1ère partie : Euthanasie et société

2ème partie : Dignité de la vie humaine

Un rapide survol des arguments présentés par M. Comte-Sponville, nous montre qu’il se situe à un tout autre niveau et que sa pensée profondément imprégnée par un certain libertarisme excessif du monde actuel ne considère pas l’homme en vérité, mais seulement son rapport au monde.

Premier argument :

Celui pour lequel il faut une loi, c’est l’idéal républicain. On ne peut pas accepter qu’une loi soit régulièrement et publiquement violée sans sanction. A chaque fois qu’un médecin, des dizaines de médecins aujourd’hui disent « j’ai pratiqué l’euthanasie, je pratique l’euthanasie, je vais continuer », aucun n’est sanctionné. C’est un mauvais coup contre la République, contre la démocratie, contre l’éducation de nos enfants. Il faut, soit sanctionner ces médecins, soit changer la loi. Je propose qu’on change la loi.

Donc la République repose sur le principe législatif suivant : commettre en nombre des actes illégaux jusqu’à ce qu’ils deviennent légaux ? Donc la république est un socle mouvant sur lequel rien de stable ne peut se fonder ? Voilà de quoi donner du grain à moudre pour les antirépublicains et vider de toute substance les fondements du droit.

Deuxième argument :

L’euthanasie existe de fait et elle est très loin d’être exceptionnelle. Je rappelle les chiffres donnés par le professeur François Lemaire qui dirige le service de réanimation de l’hôpital Henri Mondor : sur 50 % des décès dans les services de réanimation, 50 % relèvent de l’euthanasie passive, et 10 % du total relèvent de l’euthanasie active, à savoir d’injections avec intentionnalité de décès. C’est considérable, 10% ! Autrement dit, quand bien même l’euthanasie resterait une exception pour la très grande majorité des médecins, à l’échelle de la société ce n’est plus une exception. Dès lors, on ne peut plus accepter de laisser cette question dans le silence de la loi.

La loi n’est pas silencieuse. Se donner la mort est un suicide, donner la mort est un meurtre. Il suffit d’appliquer la loi pour pallier à ce second argument. Un tel argument est donc irrecevable. La république a déjà légiféré. Avec de tels argumentaires, nous pouvons nous poser la question suivante, le nombre d’actes pédophiles débouchera-t-il un jour sur une légalisation de l’exception ?

Troisième argument :

Faire une loi sur l’euthanasie est la seule façon de la contrôler réellement et de combattre d’éventuelles et déjà réelles dérives. On ne dira jamais assez qu’il y a dans nos pays des services où l’on pratique l’acharnement thérapeutique, c’est vrai, mais aussi d’autres services où l’on pratique l’euthanasie à la sauvette et de manière abusive. On m’a rapporté un nombre énorme de cas de patients conscients, euthanasiés sans qu’on leur demande leur avis. Ce n’est pas de l’euthanasie, c’est un assassinat ! La seule façon de contrôler l’euthanasie, c’est qu’il y ait une loi : dès lors que l’euthanasie est censée ne pas exister aucun contrôle n’est possible. Comment voulez-vous contrôler le néant ? Reconnaissons que l’euthanasie existe, légiférons justement pour combattre le risque de dérive et pour instaurer un certain nombre de contrôles en amont et en aval. De ce point de vue, les exemples des Pays-Bas et de la Belgique sont tout à fait intéressants.

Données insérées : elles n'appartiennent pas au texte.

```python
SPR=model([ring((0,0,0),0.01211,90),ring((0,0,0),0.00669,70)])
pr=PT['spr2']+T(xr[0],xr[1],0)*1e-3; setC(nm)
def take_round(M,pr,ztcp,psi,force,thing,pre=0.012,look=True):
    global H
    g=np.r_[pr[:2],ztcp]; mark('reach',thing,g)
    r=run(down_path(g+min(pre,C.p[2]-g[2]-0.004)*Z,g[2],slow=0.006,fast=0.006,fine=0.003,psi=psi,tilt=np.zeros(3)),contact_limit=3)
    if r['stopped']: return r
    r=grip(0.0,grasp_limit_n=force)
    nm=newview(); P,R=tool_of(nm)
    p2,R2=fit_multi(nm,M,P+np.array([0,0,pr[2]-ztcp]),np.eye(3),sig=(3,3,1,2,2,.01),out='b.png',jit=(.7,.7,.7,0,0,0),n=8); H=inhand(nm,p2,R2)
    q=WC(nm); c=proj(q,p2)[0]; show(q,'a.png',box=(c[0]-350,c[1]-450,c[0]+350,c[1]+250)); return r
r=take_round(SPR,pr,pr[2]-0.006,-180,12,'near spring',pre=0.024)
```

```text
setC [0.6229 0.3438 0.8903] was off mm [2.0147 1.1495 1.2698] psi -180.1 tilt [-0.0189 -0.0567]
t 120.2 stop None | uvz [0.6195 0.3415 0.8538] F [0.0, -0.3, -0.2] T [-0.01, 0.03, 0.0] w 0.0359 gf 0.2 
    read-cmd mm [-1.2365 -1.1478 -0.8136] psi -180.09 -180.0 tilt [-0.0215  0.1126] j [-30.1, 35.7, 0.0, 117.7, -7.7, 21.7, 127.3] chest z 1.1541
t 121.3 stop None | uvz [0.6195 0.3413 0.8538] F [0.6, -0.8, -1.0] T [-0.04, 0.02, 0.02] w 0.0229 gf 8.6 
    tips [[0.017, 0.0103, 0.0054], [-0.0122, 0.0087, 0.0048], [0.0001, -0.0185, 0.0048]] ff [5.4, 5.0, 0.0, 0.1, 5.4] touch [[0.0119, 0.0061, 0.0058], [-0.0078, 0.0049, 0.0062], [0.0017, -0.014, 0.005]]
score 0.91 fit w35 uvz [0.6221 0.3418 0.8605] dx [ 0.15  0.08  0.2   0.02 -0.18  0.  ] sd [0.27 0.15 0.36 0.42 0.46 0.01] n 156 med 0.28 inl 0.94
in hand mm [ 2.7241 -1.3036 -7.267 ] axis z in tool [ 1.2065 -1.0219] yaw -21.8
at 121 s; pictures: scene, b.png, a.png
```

Il s’agit encore de légiférer sur l’exception ce qui nous renvoie au point précédent. La réponse à cet argument semble bien au contraire dans l’organisation des contrôles, par une éthique et une véritable application de la loi. Le problème que soulève M. Comte-Sponville est finalement un simple problème judiciaire. Il conviendrait donc plutôt d’organiser une action pour l’application scrupuleuse de la loi.

Quatrième argument :

Le plus désagréable, le plus glauque, mais enfin il faut bien en parler aussi. C’est le coût économique de l’acharnement thérapeutique. Un médecin me disait que la moitié de ce que dans notre existence, nous allons coûter à la Sécurité sociale, nous le lui coûterons dans les six derniers mois de notre vie. Quand c’est pour six mois de bonheur, ou simplement de bien-être relatif, ceci vaut largement le coût. Quand c’est pour six mois d’agonie pour quelqu’un qui, au contraire, supplie qu’on l’aide à mourir, je trouve que c’est payer un peu cher ces six mois de malheur et d’esclavage.

La France périt aujourd’hui d’une confusion dans le langage de ses élites. Malheur et souffrances ne sont pas la même chose. L’accompagnement de la fin de vie a vu se multiplier de très nombreuses initiatives qui révèlent que c’est la souffrance morale, celle de l’abandon et de la relégation comme un être inutile et pesant que veulent combattre les personnes qui souffrent. Aimer quelqu’un, lui donner d’être attentif aux autres, ne coûte rien. .. Sauf en investissement personnel.

L’acharnement thérapeutique demande aussi une meilleure application et peut-être un meilleur encadrement législatif, c’est une évidence. Mais ce n’est pas parce qu’il manque d’huile dans les gongs de la porte qu’il faut jeter toute la porte.

Cinquième argument :

Un argument de justice sociale. On ne peut accepter qu’il y ait dans notre pays une mort à deux vitesses. Certains, parce qu’ils ont les moyens de choisir leur clinique, parce qu’ils connaissent des médecins à l’inverse d’autres, des millions de gens qui ne sont pas maîtres de leur mort, me paraît un scandale social.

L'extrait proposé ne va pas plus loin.